THE South African gold assets of Sibanye-Stillwater are set to make a welcome return contribution to the group’s bottom line in the six months ended June and with the promise of more to come on the evidence of the recently elevated dollar gold price.
The company said in a trading update today its gold operations had started to build up mining levels following a five-month strike which was concluded in April. Second quarter gold production totalled 155,956 ounces, a 46% increase over the first quarter.
Production from the gold mines was expected to normalise from August. Production guidance of between 514,000 to 546,000 oz was today provided for the second half of the year. This excludes gold from Sibanye-Stillwater’s 49% stake in DRDGold.

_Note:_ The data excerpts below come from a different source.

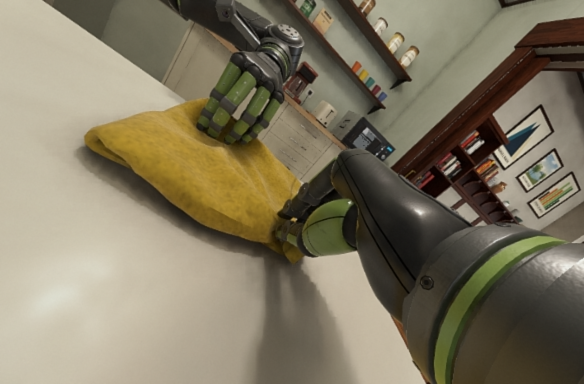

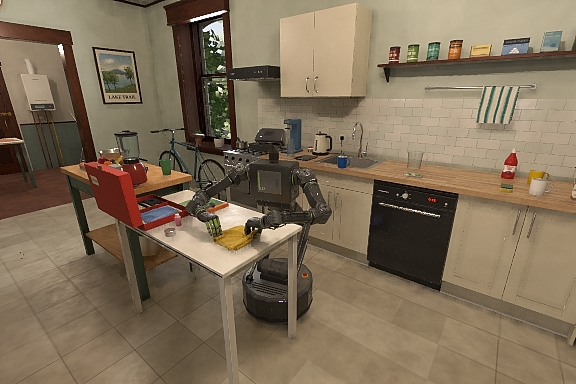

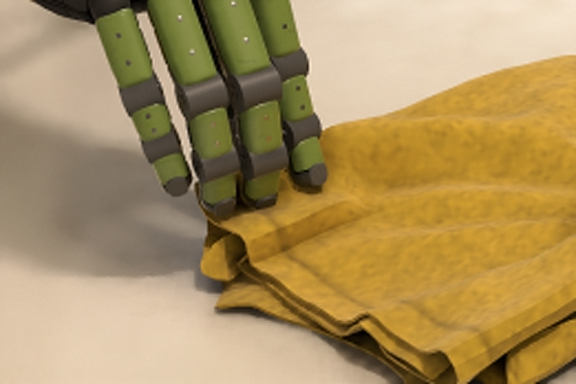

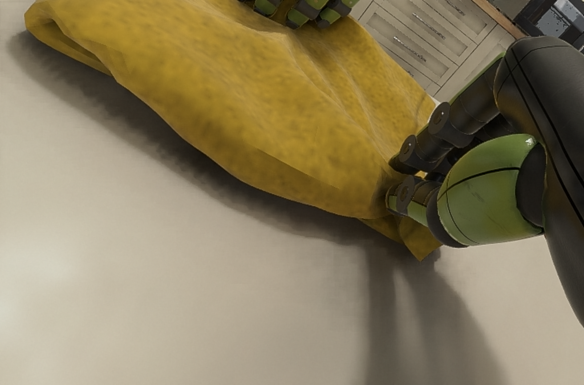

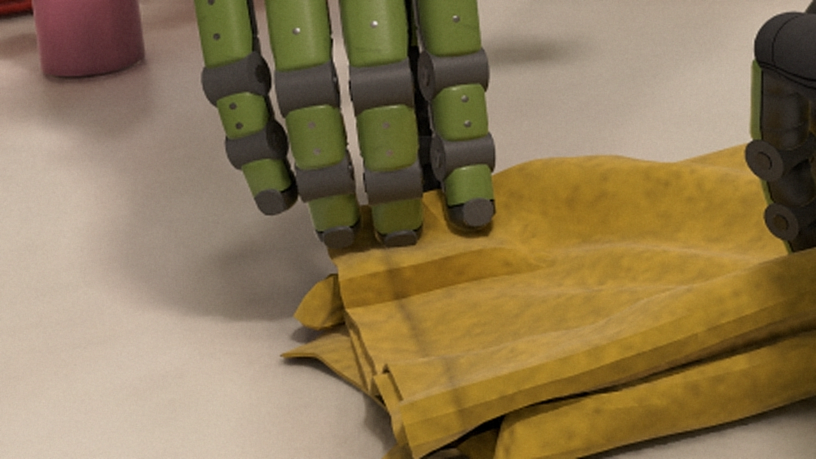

As a result of the planned production build-up, all-in sustaining costs (AISC) for the second half of the financial year of between R590,000/kg and R630,000/kg is forecast, significantly lower than AISC of approximately R963,200/kg for the first half of the financial year.
The production ramp up comes amid record highs for the rand gold price which is at R726,725 per kilogram following a slide in the rand and increase in the dollar price to $1,497/oz, an increase of about $214/oz or 17% year-to-date.

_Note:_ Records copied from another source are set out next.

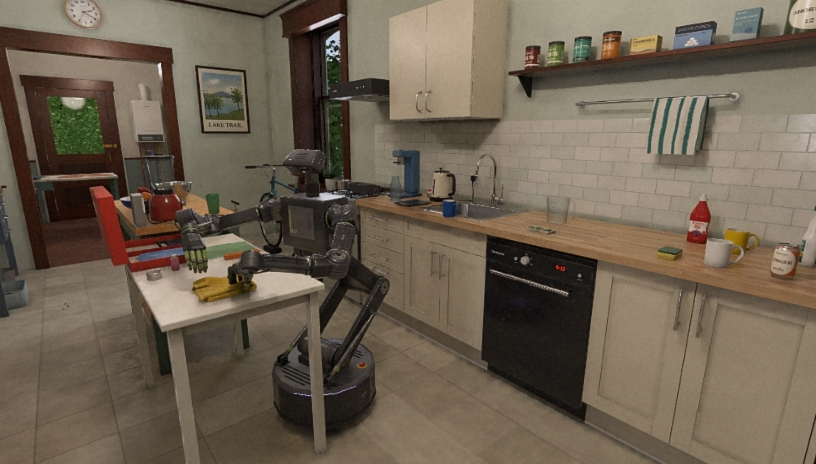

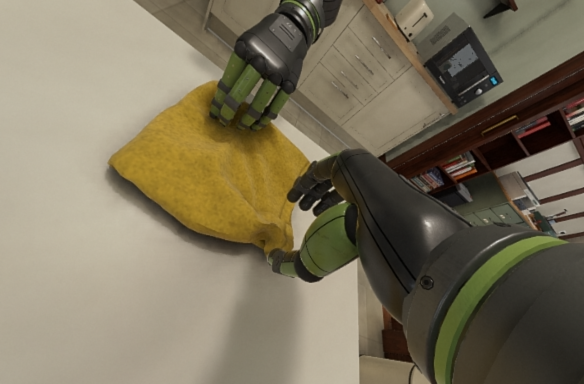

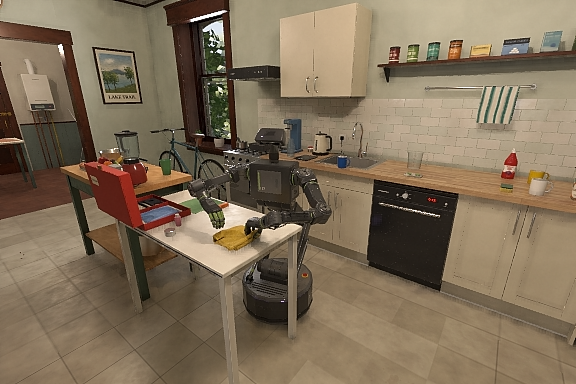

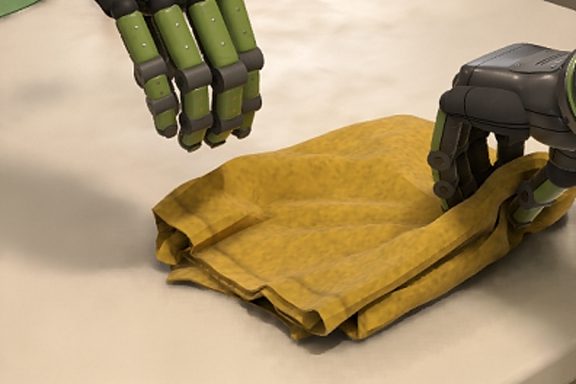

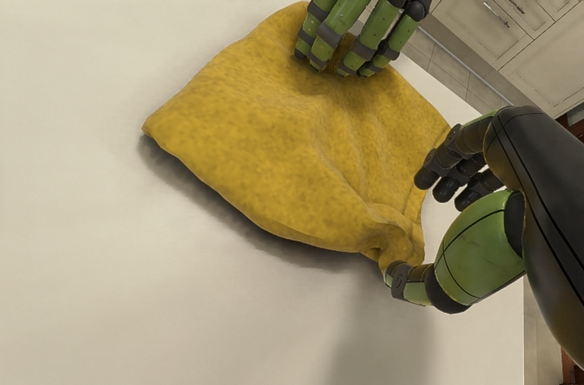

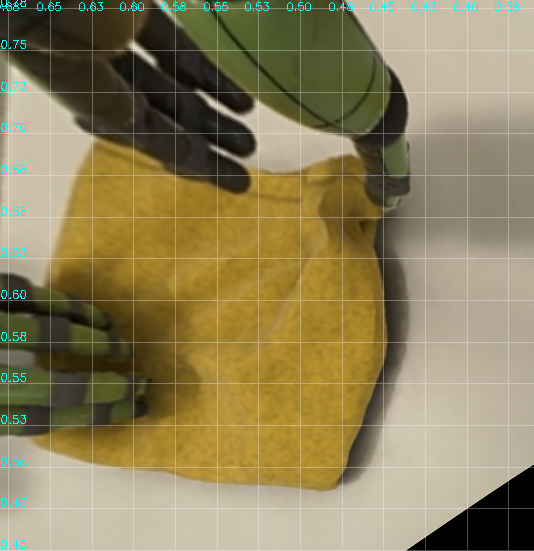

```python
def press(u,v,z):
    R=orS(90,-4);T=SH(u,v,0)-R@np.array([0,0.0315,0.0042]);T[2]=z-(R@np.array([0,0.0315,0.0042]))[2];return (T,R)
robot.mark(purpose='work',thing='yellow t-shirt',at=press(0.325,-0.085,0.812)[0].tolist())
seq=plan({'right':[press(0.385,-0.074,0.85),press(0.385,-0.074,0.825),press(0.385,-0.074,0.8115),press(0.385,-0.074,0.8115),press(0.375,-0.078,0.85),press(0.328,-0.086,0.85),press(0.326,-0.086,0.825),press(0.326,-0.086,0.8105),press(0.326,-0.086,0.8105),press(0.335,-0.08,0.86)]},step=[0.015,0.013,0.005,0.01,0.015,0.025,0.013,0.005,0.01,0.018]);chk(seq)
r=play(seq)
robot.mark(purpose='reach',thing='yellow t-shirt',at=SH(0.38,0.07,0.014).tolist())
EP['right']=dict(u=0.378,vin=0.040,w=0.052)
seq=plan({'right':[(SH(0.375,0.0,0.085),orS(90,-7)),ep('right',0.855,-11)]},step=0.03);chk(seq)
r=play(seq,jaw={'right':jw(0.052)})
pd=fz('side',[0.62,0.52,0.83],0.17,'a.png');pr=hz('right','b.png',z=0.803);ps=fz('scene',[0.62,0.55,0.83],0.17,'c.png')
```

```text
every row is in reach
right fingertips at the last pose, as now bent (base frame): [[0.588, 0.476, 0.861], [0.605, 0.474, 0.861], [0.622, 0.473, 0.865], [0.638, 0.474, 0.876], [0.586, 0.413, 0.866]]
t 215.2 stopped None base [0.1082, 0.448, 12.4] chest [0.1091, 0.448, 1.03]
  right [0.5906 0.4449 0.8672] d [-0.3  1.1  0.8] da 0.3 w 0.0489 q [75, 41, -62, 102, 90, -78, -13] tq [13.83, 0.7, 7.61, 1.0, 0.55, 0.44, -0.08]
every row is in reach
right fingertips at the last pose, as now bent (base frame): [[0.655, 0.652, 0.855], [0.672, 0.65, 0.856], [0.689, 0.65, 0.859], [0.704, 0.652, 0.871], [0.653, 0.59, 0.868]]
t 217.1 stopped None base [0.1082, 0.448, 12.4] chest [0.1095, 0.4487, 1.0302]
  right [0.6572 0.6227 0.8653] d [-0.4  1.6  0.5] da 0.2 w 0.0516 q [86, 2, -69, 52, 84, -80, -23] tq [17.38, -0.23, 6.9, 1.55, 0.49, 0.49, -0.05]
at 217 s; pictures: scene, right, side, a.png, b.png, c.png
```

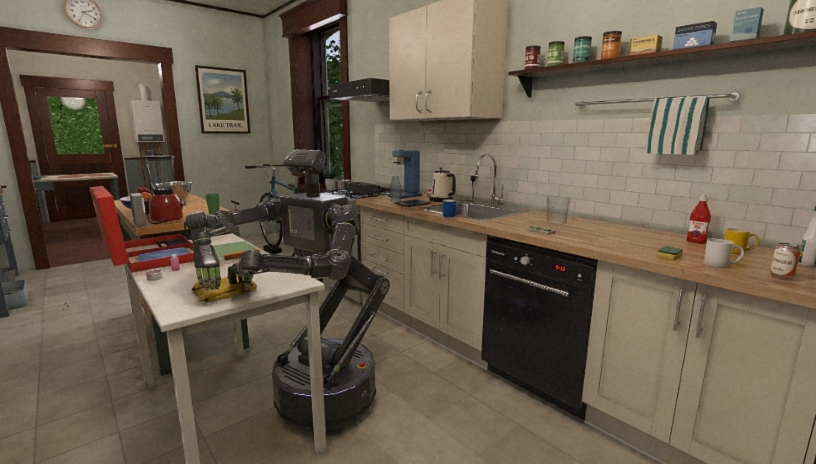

Despite the contribution from gold, Sibanye-Stillwater’s figures were likely to be “noisy”, said RBC Capital Markets. “Given the large amount of corporate activity in H1 we expect interim financial results later this month to be noisy and impacted by a number of one-offs,” it said, partly in reference to the incorporation of Lonmin, which Sibanye-Stillwater is calling the Marikana assets.
Sibanye-Stillwater also said there would be a return to form for its US palladium and platinum operation, Stillwater Mining. Following a poor performance in the first quarter, the mine will turn out PGM production 18% higher at 153,874 oz and a 13% lower AISC.

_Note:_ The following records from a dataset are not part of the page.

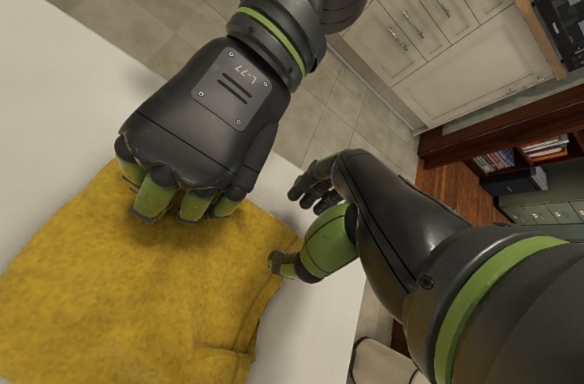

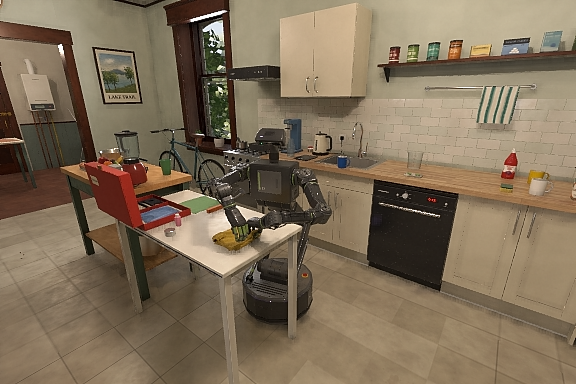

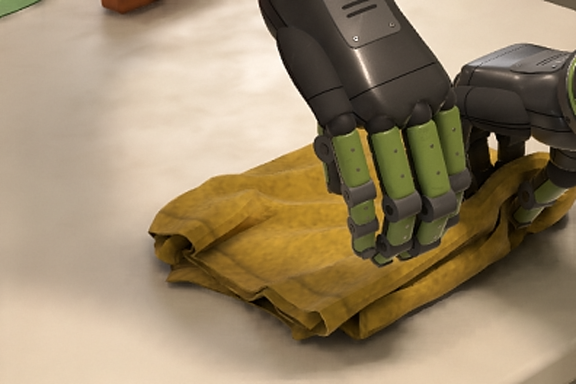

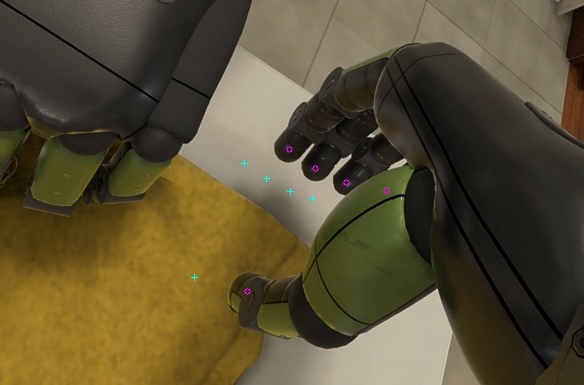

The US PGM production improvement was down to the commissioning of a second electric furnace which led to delivery of record throughput of mined and recycled material from the Columbus Metallurgical Complex.
Excluding the Lonmin assets following its takeover by Sibanye-Stillwater in the second quarter, South African PGM production was 8% higher at 283,526 oz, taking AISC 2% lower.
The company was on track to meet the upper end of PGM guidance from its South African mines for the year (again excluding Marikana) of between one million to 1.1 million oz and within annual AISC guidance of R12,500 to R13,200 for 4E oz. The second half of the calendar year was seasonally stronger for South African PGM production, the group said.
Sibanye-Stillwater is scheduled to publish its financial numbers for the half year on August 29 when it will also include the contribution of Marikana to its PGM operations, but only for the month of June. The acquisition was approved in April.
Said RBC Capital Markets: “We await updated guidance on [impact of Marikana shafts] and maintain our view that it could be more challenging for the group to repeat the successes of its Western Limb roll-up of both Aquarius Platinum and Rustenburg with these assets”.